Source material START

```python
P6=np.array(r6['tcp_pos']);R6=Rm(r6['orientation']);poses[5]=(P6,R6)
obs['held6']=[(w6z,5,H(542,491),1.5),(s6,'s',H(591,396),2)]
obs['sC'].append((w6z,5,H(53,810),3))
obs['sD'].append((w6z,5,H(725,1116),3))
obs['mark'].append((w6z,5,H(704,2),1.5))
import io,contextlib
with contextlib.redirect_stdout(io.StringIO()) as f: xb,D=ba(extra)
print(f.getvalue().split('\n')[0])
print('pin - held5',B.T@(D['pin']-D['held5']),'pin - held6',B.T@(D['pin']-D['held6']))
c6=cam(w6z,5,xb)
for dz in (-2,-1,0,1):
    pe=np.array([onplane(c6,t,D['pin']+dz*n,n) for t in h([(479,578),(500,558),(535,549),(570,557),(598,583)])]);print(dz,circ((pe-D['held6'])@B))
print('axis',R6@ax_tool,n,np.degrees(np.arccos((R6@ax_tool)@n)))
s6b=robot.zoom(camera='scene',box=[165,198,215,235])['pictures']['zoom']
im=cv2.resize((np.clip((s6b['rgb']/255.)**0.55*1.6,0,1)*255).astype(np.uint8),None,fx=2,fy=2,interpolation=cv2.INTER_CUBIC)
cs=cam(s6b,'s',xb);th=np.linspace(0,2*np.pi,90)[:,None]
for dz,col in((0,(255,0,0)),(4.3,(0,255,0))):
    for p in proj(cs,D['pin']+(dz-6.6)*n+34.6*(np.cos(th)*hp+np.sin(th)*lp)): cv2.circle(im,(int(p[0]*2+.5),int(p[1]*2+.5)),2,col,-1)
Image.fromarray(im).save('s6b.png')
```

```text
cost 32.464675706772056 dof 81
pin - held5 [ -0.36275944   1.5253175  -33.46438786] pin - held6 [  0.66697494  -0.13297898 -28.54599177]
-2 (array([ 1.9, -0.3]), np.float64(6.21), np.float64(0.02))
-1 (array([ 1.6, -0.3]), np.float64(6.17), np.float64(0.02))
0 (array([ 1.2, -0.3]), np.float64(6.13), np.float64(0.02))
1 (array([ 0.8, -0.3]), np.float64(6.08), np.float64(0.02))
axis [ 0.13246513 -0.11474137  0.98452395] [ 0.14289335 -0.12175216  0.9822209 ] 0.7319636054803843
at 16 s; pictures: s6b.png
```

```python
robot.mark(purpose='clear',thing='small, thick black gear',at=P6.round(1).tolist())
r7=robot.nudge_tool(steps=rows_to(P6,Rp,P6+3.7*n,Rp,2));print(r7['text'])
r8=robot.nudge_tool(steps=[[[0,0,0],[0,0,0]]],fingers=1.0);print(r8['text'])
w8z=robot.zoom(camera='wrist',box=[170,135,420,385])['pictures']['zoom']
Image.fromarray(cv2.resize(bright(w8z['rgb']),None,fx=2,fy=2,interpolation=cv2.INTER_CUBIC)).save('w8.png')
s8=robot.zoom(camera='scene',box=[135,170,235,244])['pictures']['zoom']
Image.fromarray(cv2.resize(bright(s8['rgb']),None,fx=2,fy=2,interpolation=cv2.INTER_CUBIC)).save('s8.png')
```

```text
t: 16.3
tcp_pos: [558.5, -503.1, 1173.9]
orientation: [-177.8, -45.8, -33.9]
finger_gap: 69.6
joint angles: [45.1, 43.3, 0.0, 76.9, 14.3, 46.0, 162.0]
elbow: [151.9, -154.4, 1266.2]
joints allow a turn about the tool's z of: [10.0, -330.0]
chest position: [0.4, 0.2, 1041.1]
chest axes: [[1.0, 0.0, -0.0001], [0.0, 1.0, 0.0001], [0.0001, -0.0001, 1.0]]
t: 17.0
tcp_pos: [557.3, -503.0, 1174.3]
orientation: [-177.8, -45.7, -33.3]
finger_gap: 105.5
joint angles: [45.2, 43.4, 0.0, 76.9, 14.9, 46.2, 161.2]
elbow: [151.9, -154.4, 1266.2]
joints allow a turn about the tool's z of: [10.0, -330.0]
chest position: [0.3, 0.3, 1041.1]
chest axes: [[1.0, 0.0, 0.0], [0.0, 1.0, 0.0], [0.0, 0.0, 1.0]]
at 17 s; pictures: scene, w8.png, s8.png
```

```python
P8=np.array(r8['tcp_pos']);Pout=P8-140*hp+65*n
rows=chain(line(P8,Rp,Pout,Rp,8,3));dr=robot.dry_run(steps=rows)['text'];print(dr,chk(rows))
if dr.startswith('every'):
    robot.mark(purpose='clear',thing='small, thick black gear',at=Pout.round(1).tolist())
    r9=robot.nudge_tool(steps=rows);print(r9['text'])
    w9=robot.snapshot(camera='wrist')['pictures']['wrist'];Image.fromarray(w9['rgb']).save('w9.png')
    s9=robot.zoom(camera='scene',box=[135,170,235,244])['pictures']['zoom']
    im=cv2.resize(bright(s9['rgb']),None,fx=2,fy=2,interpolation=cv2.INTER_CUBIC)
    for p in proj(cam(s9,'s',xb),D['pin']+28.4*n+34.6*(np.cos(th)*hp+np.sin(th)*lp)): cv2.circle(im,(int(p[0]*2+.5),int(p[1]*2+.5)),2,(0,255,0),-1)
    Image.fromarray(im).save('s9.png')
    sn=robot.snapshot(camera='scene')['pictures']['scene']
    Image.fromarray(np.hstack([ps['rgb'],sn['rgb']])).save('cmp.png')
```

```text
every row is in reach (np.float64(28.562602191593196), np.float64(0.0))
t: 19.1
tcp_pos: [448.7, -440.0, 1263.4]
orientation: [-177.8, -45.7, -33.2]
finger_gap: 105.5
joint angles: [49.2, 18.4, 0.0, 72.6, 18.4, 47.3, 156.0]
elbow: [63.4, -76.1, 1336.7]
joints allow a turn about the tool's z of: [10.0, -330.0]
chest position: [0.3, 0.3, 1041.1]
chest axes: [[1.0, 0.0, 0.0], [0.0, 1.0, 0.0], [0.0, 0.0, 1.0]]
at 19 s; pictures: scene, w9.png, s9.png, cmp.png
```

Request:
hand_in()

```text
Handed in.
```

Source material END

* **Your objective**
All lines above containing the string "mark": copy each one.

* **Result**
obs['mark'].append((w6z,5,H(704,2),1.5))
robot.mark(purpose='clear',thing='small, thick black gear',at=P6.round(1).tolist())
    robot.mark(purpose='clear',thing='small, thick black gear',at=Pout.round(1).tolist())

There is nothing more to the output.